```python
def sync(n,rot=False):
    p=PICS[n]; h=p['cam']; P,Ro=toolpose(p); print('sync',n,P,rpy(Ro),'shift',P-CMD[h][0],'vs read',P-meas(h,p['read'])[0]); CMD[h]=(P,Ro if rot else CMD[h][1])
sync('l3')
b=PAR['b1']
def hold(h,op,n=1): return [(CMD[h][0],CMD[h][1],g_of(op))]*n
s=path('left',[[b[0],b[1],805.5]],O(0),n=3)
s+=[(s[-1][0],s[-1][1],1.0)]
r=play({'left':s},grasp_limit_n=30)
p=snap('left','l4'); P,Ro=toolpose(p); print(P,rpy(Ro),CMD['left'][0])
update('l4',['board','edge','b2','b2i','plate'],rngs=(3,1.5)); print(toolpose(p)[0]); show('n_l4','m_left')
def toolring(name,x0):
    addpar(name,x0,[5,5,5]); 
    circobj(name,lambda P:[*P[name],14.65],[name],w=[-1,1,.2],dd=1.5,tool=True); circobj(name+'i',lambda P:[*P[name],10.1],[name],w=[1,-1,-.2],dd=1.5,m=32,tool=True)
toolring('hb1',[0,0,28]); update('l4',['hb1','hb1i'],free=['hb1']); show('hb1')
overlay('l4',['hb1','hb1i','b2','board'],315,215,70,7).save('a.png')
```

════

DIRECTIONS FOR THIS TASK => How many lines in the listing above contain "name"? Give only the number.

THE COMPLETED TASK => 3